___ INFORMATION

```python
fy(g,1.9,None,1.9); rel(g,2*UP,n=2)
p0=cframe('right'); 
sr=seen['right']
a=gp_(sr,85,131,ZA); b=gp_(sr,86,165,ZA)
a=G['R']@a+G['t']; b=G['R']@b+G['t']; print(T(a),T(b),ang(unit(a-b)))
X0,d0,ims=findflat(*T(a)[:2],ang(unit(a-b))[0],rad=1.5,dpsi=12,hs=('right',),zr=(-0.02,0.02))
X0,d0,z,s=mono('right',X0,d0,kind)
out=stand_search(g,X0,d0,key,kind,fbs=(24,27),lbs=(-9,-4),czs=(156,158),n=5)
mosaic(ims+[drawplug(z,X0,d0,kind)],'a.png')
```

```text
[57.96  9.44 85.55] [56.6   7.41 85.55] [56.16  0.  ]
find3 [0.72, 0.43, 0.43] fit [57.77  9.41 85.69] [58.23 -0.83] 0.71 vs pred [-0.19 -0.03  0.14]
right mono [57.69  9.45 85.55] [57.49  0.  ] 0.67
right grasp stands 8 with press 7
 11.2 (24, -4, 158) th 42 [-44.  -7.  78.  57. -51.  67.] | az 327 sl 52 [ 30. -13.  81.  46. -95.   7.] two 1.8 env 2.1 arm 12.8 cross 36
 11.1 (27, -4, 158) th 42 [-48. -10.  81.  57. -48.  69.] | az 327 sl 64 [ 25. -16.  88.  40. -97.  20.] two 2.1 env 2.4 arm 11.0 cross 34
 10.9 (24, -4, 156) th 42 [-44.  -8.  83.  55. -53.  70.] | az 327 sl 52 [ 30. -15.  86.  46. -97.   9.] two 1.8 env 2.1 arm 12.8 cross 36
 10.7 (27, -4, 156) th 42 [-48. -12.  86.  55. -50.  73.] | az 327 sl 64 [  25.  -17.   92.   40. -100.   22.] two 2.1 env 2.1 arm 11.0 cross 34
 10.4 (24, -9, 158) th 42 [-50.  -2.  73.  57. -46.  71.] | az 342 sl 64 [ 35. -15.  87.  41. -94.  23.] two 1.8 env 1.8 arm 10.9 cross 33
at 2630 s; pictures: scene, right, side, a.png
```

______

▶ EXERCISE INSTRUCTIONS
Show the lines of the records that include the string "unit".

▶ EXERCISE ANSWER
a=G['R']@a+G['t']; b=G['R']@b+G['t']; print(T(a),T(b),ang(unit(a-b)))
X0,d0,ims=findflat(*T(a)[:2],ang(unit(a-b))[0],rad=1.5,dpsi=12,hs=('right',),zr=(-0.02,0.02))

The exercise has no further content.